This view of the High Court has been called into question in these proceedings.

B The IPO, SEBI’s Investigation and the criminal complaint

2  The appellant is the director and promoter of a company by the name of Ideal Hotels & Industries Limited (“the Company”), which owns a 3-star hotel in Varanasi. While it was incorporated initially as a private limited company under the Companies Act, 1956 on 17 December 1985, the status of the company was changed to that of a public limited company with the approval of the Department of Company Affairs on 4 May 1994.

3 In 1995, the Company made an Initial Public Offer (“IPO”) inviting a subscription to 38 lac equity shares at a par value of Rs 10 per share, aggregating to Rs 380 lacs.
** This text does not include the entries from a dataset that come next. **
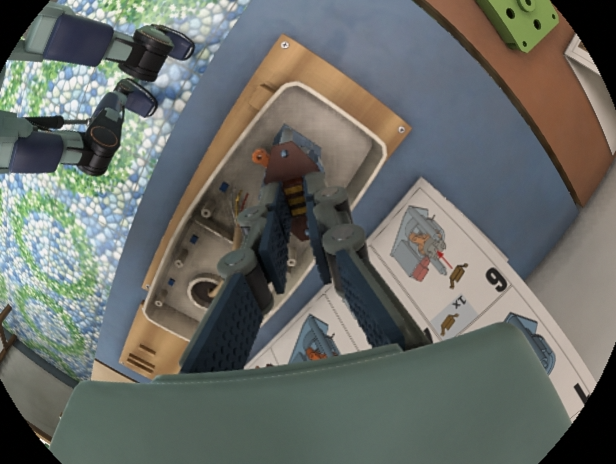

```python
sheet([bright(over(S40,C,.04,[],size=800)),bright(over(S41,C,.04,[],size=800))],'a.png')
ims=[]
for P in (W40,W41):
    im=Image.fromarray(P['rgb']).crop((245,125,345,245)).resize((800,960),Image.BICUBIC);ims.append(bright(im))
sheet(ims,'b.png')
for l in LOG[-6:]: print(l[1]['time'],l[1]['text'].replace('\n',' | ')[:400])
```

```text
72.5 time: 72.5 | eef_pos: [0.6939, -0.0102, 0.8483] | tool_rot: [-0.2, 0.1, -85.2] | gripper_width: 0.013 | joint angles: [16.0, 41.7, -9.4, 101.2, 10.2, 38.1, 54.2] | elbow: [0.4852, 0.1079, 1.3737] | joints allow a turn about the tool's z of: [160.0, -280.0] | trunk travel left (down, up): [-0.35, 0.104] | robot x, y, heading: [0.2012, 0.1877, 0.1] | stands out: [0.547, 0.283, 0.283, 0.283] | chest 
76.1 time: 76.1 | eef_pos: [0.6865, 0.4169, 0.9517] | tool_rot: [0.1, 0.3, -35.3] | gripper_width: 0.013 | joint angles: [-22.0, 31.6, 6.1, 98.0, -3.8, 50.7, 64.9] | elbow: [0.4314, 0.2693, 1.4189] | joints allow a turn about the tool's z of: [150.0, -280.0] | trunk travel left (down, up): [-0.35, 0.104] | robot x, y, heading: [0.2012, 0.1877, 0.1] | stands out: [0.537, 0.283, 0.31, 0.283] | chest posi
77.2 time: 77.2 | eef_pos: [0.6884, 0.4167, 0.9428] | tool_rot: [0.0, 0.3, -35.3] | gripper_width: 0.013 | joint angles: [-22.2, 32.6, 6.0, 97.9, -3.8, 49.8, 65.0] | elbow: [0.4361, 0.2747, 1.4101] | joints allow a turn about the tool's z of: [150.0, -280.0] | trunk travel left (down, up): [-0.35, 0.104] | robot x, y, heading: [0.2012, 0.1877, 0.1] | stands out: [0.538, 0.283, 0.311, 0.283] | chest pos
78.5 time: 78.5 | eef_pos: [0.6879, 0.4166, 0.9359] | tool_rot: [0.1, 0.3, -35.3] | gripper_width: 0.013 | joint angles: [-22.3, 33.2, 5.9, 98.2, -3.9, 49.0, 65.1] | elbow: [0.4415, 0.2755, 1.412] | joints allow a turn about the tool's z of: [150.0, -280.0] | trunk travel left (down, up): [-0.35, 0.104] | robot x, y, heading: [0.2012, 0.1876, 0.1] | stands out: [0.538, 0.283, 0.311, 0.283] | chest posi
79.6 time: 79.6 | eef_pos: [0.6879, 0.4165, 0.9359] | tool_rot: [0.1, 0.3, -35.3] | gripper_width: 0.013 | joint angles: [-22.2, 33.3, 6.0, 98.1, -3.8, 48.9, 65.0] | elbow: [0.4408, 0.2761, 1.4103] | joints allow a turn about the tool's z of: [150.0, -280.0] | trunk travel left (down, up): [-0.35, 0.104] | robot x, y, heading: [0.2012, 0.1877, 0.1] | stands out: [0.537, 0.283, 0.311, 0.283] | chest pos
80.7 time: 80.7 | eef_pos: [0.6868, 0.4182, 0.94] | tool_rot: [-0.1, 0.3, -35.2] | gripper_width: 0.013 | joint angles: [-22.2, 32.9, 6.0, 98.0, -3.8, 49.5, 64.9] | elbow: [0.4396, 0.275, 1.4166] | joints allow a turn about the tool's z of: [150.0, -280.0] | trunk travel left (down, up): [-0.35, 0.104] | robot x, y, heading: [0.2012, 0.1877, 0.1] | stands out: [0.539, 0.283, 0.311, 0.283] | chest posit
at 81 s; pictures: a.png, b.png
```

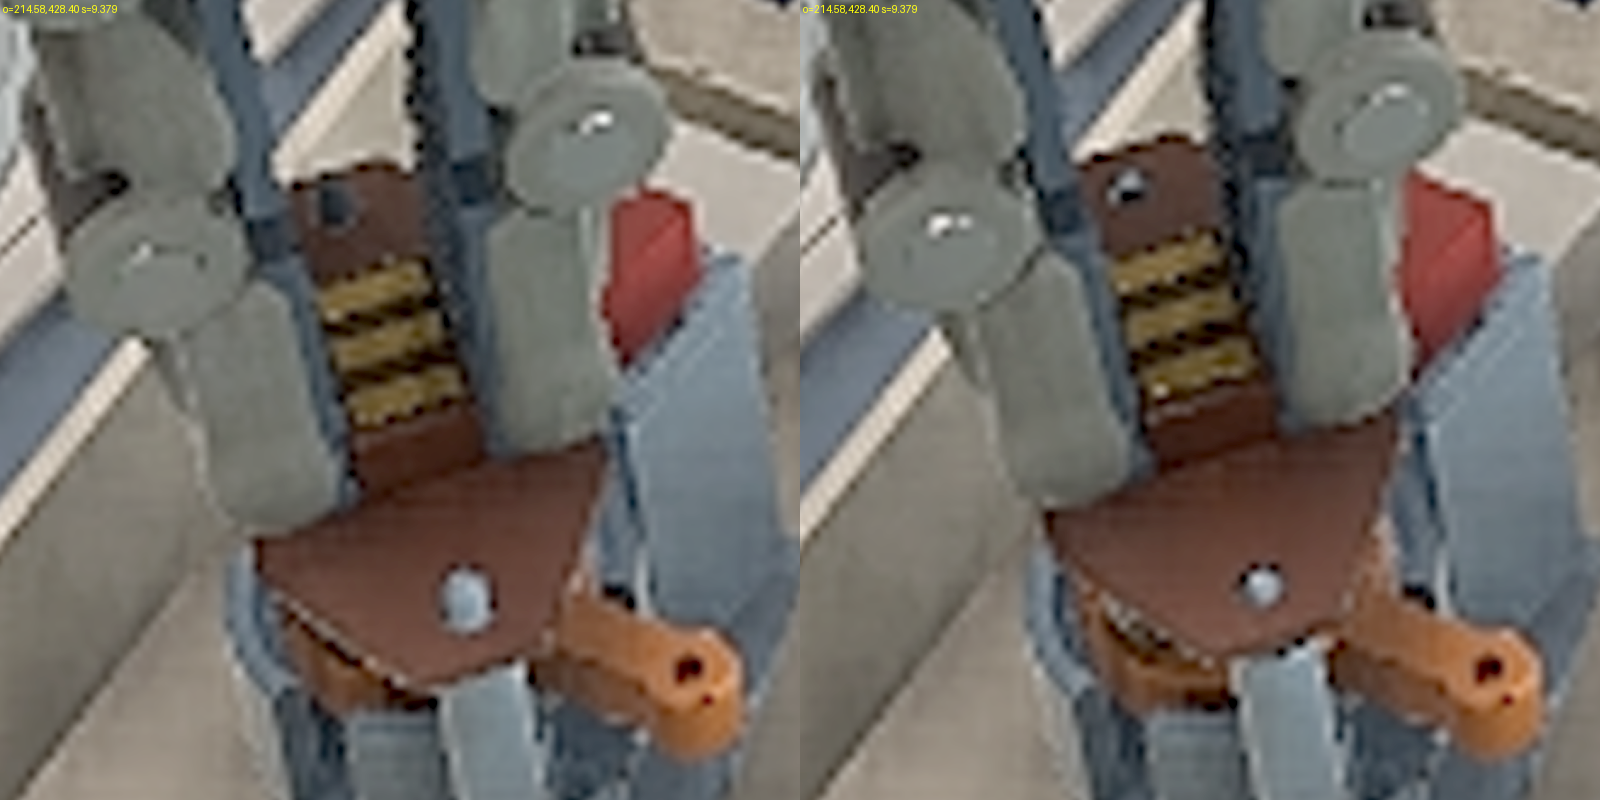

This offer was pursuant to a prospectus dated 6 October 1995. The IPO opened on 15 November 1995 and closed on 24 November 1995. The prospectus specified that the holding of the promoters of the Company after the IPO was 22 lac shares representing 32.83 per cent of the paid-up capital of 67 lac shares, with the shareholding of the appellant being 1,400 shares representing 0.02 per cent of the paid-up capital. The Company got listed in the stock exchanges at Delhi, Mumbai, Ahmedabad and Chennai, with the UP stock exchange being the parent exchange.

4 On 27 June 1996, SEBI received a complaint from one Mr Vijay Miglani alleging that certain Delhi/Bombay based brokers had, on the instructions of the Company, purchased its shares and that huge deliveries were kept outstanding in the grey market. SEBI also received an anonymous complaint in October 1996, alleging price rigging and insider trading in the scrip of the Company. After a preliminary inquiry between 1996 and 1999, SEBI initiated an investigation against the Company on 2 February 1999. The Company was investigated for the period between 28 January 1996 and 29 February 1996. This was the period immediately preceding the listing of the scrip of the Company. This scrip moved from a low of Rs 11.25 on 30 January 1996 to a high of Rs 23.25 on 13 February 1996. The traded volume was unusually high during this period, with a daily turnover of 1,00,000 shares on many days. Thereafter, the price of the scrip registered a steep decline to Rs 17 on 29 February 1996, and the daily turnover also reduced to an average of a few hundred shares.

5 During its investigation, SEBI obtained the details of the top brokers who traded in the shares of the Company during this period on the Delhi Stock Exchange and Bombay Stock Exchange, and also of their clients who had made significant purchases or sales on the scrip. Consequently, SEBI came up with the name of six entities who had purchased approximately 51 per cent of the 38 lac equity shares on offer during the period between 28 January 1996 and 29 February 1996. They were found to have continued buying shares even after that period, and had ultimately purchased 28,38,000 equity shares, which was approximately 75 per cent of the post issue floating stock of the Company. As such, it was assumed that these entities were, therefore, responsible for the upward price movement in the scrip.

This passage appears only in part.